Saturday, January 25, 2014

A game not about chickens #33: Foul Play

All the world's a stage...

I originally thought this game was about chickens. I wondered what happened to that Fowl Play game I had in my Steam library. Yes... I am that big of a Nutbug.

Foul Play is a side scrolling co-op game. You can play solo, or with your sexy American boyfriend. I chose to play with Babes. The 2 characters are Dashforth and Scampwick.
You will notice an audience in the front of the screen. Thankfully, the audience are a lot more easily impressed than Queen Brahne.

Gather round, youngins.

Each level has 3 optional objectives. These will include things like "Defeat the Mummy Leader last" and "Get a combo of 75 during the act". You will get a rating out of 5 stars. If you do complete all the objectives in one try, this won't instantly net you a perfect score. You still need to earn your points, mostly gained by forming combos.

Babes is
Star Performer.

However, if you are lucky enough to complete all 3 bonus objectives, you unlock a charm. The charm accessories assist your performance in each level.The charms grant you abilities such as receiving more fame points when they are awarded.

Like these Humpty's could even make a tea.

Interestingly enough, this game has no health bar whatsoever. The enemies attacking you will destroy your combos if you don't have Smooth enough Moves to block them. Getting 5 stars on a level is extremely difficult.Your characters can also get a special power up which doubles (or quadruples, as they are stackable) your points for combos.

I can fly, bitches.

The story has 22 levels, which take us through Egypt and Cairo. It will also take you to the depths of the ocean, they better let me know if they find A Link Between Worlds down there.

There's some weird bondage group sex going on here.

There are some really cool looking boss fights at the end of each play. You will fight a bearicorn and a robot. The robot is cooler than Chibi Robot. (Not that that's hard)

What I imagine Skittles Puke to be like. Taste the Rainbow.

I'd highly recommend this game to anyone. Especially to D. I mean, c'mon, man, Burger Time is cool and all, but you need to move on, whilst still acknowledging your love for making (the world's 2nd best) burgers. It's fun, addictive and I'm surprised I haven't heard anything about it. Each copy on Steam comes with the soundtrack free of charge.


  1. So a steampunky ninja and Mr Monopoly team up to play fowl? These are some rather interesting games.

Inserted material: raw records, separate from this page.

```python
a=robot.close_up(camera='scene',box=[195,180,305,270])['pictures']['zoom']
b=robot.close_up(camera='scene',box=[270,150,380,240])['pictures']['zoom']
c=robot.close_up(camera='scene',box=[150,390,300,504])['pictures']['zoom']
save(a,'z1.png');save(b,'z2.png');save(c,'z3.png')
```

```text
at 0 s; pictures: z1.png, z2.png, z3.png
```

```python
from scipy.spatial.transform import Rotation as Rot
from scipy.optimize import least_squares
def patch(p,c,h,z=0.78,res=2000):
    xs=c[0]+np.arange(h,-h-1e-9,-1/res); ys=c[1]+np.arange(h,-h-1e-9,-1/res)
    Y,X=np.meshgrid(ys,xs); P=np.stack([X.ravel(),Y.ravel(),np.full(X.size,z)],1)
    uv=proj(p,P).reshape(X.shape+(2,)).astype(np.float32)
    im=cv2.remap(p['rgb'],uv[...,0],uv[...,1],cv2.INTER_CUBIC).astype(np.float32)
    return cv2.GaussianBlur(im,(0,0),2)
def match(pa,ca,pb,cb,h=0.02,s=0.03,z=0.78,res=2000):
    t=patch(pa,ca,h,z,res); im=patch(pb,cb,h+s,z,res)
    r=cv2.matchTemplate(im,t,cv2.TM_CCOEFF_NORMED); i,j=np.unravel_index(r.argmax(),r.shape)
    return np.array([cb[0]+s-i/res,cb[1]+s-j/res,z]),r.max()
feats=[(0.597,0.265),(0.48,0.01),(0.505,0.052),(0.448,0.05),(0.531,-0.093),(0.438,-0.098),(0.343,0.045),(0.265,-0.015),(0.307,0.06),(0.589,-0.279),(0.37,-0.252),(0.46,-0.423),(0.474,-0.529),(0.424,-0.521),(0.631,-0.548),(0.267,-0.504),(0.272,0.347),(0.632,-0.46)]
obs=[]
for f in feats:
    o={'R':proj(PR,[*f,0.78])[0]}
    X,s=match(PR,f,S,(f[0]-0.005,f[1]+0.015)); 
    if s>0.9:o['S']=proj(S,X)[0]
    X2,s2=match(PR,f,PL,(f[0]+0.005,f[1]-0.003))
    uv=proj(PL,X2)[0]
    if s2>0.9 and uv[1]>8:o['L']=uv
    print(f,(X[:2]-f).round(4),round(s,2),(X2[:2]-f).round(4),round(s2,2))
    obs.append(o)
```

    1. You need to get a gamepad so you can play shit like this with bestie.

  2. Another thing about this game is that it doesn't explain SHIT. "Perform 5 Ace Returns, guv". What the hell is an Ace Return? The game ain't talkin'. You look online to no avail. It turns out the only way you could know is to read a novel hidden ten menus deep.

    1. I'll human cannonball the fuck out of you if you speak foully of this game again.

  3. Gorilla Changing Diapers On Enormous BabiesJanuary 26, 2014 at 11:41 PM

    I thought we figured out the Ace Return thing? It's probably something to do with parrying, attacking, jumping etc.

  4. Gorilla Changing Diapers On Enormous BabiesJanuary 26, 2014 at 11:42 PM

    The kid from the cutscenes was awesome.

    1. Yeah, the lollipop kid was.

      And I think babes forgot. His memory is the worst, except for D's.